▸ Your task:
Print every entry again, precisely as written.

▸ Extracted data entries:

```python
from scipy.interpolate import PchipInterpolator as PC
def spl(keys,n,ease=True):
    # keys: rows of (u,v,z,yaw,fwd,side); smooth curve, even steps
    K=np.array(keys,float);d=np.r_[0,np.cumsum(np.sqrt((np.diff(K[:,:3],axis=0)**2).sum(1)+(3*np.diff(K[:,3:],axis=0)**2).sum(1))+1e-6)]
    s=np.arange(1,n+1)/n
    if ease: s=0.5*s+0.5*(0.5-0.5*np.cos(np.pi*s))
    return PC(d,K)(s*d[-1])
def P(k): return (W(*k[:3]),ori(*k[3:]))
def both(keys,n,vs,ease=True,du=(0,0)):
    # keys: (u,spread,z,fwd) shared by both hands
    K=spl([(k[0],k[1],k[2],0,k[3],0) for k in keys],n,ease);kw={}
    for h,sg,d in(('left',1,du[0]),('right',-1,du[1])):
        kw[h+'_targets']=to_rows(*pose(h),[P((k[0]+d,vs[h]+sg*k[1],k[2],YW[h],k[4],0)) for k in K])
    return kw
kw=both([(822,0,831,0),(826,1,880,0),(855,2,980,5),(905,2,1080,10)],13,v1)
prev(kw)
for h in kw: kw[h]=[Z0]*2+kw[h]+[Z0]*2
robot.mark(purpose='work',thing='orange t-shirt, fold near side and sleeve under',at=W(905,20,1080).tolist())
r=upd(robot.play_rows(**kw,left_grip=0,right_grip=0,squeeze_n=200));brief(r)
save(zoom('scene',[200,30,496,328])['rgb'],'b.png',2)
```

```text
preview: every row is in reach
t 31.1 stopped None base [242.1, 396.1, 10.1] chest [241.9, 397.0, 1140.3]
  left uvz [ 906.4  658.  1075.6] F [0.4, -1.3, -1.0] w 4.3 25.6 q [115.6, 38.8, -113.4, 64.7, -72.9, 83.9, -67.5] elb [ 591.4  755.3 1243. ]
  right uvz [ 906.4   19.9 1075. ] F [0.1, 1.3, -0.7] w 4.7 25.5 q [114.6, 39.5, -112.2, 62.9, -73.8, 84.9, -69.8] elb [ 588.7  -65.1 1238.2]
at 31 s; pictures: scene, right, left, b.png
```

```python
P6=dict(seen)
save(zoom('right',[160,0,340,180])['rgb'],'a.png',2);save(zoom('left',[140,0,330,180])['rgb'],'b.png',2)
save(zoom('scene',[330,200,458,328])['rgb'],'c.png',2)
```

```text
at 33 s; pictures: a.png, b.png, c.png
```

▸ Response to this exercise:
```python
from scipy.interpolate import PchipInterpolator as PC
def spl(keys,n,ease=True):
    # keys: rows of (u,v,z,yaw,fwd,side); smooth curve, even steps
    K=np.array(keys,float);d=np.r_[0,np.cumsum(np.sqrt((np.diff(K[:,:3],axis=0)**2).sum(1)+(3*np.diff(K[:,3:],axis=0)**2).sum(1))+1e-6)]
    s=np.arange(1,n+1)/n
    if ease: s=0.5*s+0.5*(0.5-0.5*np.cos(np.pi*s))
    return PC(d,K)(s*d[-1])
def P(k): return (W(*k[:3]),ori(*k[3:]))
def both(keys,n,vs,ease=True,du=(0,0)):
    # keys: (u,spread,z,fwd) shared by both hands
    K=spl([(k[0],k[1],k[2],0,k[3],0) for k in keys],n,ease);kw={}
    for h,sg,d in(('left',1,du[0]),('right',-1,du[1])):
        kw[h+'_targets']=to_rows(*pose(h),[P((k[0]+d,vs[h]+sg*k[1],k[2],YW[h],k[4],0)) for k in K])
    return kw
kw=both([(822,0,831,0),(826,1,880,0),(855,2,980,5),(905,2,1080,10)],13,v1)
prev(kw)
for h in kw: kw[h]=[Z0]*2+kw[h]+[Z0]*2
robot.mark(purpose='work',thing='orange t-shirt, fold near side and sleeve under',at=W(905,20,1080).tolist())
r=upd(robot.play_rows(**kw,left_grip=0,right_grip=0,squeeze_n=200));brief(r)
save(zoom('scene',[200,30,496,328])['rgb'],'b.png',2)
```

```text
preview: every row is in reach
t 31.1 stopped None base [242.1, 396.1, 10.1] chest [241.9, 397.0, 1140.3]
  left uvz [ 906.4  658.  1075.6] F [0.4, -1.3, -1.0] w 4.3 25.6 q [115.6, 38.8, -113.4, 64.7, -72.9, 83.9, -67.5] elb [ 591.4  755.3 1243. ]
  right uvz [ 906.4   19.9 1075. ] F [0.1, 1.3, -0.7] w 4.7 25.5 q [114.6, 39.5, -112.2, 62.9, -73.8, 84.9, -69.8] elb [ 588.7  -65.1 1238.2]
at 31 s; pictures: scene, right, left, b.png
```

```python
P6=dict(seen)
save(zoom('right',[160,0,340,180])['rgb'],'a.png',2);save(zoom('left',[140,0,330,180])['rgb'],'b.png',2)
save(zoom('scene',[330,200,458,328])['rgb'],'c.png',2)
```

```text
at 33 s; pictures: a.png, b.png, c.png
```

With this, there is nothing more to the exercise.